Надо что-то написать про вчера, да?
Мне казалось, что после Лемертовской Лин Марчмонт все должно закончиться. Ну что я могу читать после нее? Что вообще можно читать после нее? Весь день на работе я пыталась тщательно подобрать стихи, ее там, конечно, не было. Как и практически всего из того, что я читала. Но Лин. Я не знаю, что об этом сказать и как.
После этого было еще, кажется, три круга. Через самое больное и самое говорящее, в попытках не сорваться в окончательный эксгибиционизм. Попытки, впрочем, провалились с треском.

Кэти читает и голос ее шелестит, стелется по ковролину, огибает свечи и кружки, и тарелку с шарлоткой, и пакет топленого молока. Кэти читает - и светится. Читает - и светит.
Полина и Бродский. Полина и Полозкова. Полина и Пастернак. Они сливаются и переплетаются, танцуют, занимаются любовью, как бы дерзко это ни звучало.
Когда читает Рожка, я закусываю губу и стараюсь дышать спокойно, не сбиваться в судорожные всхлипы, боюсь пошевелиться.
Редин голос улыбается. Когда от надежды. Когда от отчаяния. Все кажется очень знакомым и близким, хоть и слышится впервые.
Оками читает так, как может только она.
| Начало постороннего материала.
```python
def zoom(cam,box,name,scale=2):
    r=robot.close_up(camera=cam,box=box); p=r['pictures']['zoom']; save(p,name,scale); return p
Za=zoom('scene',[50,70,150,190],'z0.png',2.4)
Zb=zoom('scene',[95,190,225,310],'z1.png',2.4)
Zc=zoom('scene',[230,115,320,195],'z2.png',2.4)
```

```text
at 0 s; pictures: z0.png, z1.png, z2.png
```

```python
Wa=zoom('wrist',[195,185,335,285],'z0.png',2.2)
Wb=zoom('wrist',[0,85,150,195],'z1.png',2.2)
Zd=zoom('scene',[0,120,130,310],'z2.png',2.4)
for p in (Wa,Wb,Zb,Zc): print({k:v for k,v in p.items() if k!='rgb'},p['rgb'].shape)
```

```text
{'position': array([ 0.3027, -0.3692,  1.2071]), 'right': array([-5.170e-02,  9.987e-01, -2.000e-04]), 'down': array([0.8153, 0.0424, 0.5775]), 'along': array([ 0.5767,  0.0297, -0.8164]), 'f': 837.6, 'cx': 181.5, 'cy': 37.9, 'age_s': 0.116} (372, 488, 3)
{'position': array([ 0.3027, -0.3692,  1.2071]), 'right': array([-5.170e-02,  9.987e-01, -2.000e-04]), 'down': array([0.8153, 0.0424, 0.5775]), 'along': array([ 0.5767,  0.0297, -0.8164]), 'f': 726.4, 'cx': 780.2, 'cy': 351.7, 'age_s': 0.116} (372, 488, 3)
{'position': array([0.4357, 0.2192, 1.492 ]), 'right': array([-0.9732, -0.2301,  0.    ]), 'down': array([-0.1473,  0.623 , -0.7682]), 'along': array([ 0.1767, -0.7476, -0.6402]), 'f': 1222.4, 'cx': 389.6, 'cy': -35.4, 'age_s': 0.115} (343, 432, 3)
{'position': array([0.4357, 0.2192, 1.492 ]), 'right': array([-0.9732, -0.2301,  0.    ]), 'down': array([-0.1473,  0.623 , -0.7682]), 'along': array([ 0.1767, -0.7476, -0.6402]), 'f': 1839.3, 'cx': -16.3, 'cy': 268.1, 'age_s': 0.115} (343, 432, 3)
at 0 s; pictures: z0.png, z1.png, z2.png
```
Слова звучат резко и с вызовом, но это не отталкивает, наоборот, хочется вызов принять.
Зойсайт аккуратно произносит каждое слово. Никого им случайно не оцарапать, никого не повредить. Читает тихо и с горечью. И Лорку.

Белые ночи никогда еще не были такими белыми, серебрятся волны по каналам и Неве, воздух пахнет липами и жасмином, не нужна рубашка на плечи, не холодно. Справа - чей-то дворец. Слева - дом в готическом стиле. Мы переходим Благовещенский между первой и второй разводкой, и его разводят у нас за спиной.
На улице лето, во мне и вокруг меня (как и всегда) слишком много любви.